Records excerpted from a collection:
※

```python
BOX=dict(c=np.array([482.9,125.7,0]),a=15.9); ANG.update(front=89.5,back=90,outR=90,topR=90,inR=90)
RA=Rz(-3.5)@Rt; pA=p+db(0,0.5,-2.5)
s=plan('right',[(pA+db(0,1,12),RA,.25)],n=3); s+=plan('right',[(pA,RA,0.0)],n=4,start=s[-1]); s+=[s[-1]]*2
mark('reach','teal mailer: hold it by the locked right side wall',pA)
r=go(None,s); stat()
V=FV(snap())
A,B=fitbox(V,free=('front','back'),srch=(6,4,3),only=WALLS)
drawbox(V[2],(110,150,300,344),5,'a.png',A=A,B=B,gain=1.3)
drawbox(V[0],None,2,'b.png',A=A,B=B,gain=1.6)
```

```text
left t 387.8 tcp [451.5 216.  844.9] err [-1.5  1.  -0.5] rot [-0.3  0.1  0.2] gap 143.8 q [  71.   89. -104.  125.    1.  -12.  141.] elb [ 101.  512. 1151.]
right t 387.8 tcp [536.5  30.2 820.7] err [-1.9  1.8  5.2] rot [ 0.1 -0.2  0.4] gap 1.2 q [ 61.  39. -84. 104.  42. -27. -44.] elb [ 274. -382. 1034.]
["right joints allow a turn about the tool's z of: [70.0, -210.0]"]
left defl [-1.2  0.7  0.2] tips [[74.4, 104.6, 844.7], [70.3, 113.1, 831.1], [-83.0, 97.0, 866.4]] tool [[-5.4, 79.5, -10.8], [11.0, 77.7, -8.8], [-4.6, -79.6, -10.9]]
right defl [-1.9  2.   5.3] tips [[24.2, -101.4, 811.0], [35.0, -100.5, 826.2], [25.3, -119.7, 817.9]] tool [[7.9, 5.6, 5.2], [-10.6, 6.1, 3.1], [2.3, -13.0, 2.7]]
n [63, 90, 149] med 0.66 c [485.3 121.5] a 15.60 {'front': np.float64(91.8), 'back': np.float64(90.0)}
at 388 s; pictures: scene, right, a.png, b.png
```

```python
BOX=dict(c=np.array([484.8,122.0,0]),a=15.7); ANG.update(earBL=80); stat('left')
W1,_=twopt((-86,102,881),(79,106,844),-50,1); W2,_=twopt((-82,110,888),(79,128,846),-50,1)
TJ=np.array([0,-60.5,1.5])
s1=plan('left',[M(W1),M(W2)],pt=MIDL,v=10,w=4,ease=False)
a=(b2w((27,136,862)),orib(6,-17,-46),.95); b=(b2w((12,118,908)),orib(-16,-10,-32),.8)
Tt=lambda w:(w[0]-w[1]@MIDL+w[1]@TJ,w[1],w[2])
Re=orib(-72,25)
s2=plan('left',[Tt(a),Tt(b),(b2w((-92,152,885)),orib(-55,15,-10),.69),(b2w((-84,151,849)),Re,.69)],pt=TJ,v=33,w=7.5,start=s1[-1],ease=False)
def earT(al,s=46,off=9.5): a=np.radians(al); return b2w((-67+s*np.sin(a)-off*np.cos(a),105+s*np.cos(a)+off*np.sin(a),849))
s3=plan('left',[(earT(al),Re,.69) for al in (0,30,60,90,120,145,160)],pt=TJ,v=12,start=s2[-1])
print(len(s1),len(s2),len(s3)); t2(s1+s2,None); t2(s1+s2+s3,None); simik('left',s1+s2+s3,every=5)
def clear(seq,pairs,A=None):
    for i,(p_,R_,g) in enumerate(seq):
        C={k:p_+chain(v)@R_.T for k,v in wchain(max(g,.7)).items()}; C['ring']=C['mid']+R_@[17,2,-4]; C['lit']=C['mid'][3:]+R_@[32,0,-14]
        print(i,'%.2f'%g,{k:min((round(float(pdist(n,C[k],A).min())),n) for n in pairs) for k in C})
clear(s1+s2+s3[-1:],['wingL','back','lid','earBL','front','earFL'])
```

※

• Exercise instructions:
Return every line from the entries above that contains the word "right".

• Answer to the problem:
s=plan('right',[(pA+db(0,1,12),RA,.25)],n=3); s+=plan('right',[(pA,RA,0.0)],n=4,start=s[-1]); s+=[s[-1]]*2
mark('reach','teal mailer: hold it by the locked right side wall',pA)
right t 387.8 tcp [536.5  30.2 820.7] err [-1.9  1.8  5.2] rot [ 0.1 -0.2  0.4] gap 1.2 q [ 61.  39. -84. 104.  42. -27. -44.] elb [ 274. -382. 1034.]
["right joints allow a turn about the tool's z of: [70.0, -210.0]"]
right defl [-1.9  2.   5.3] tips [[24.2, -101.4, 811.0], [35.0, -100.5, 826.2], [25.3, -119.7, 817.9]] tool [[7.9, 5.6, 5.2], [-10.6, 6.1, 3.1], [2.3, -13.0, 2.7]]
at 388 s; pictures: scene, right, a.png, b.png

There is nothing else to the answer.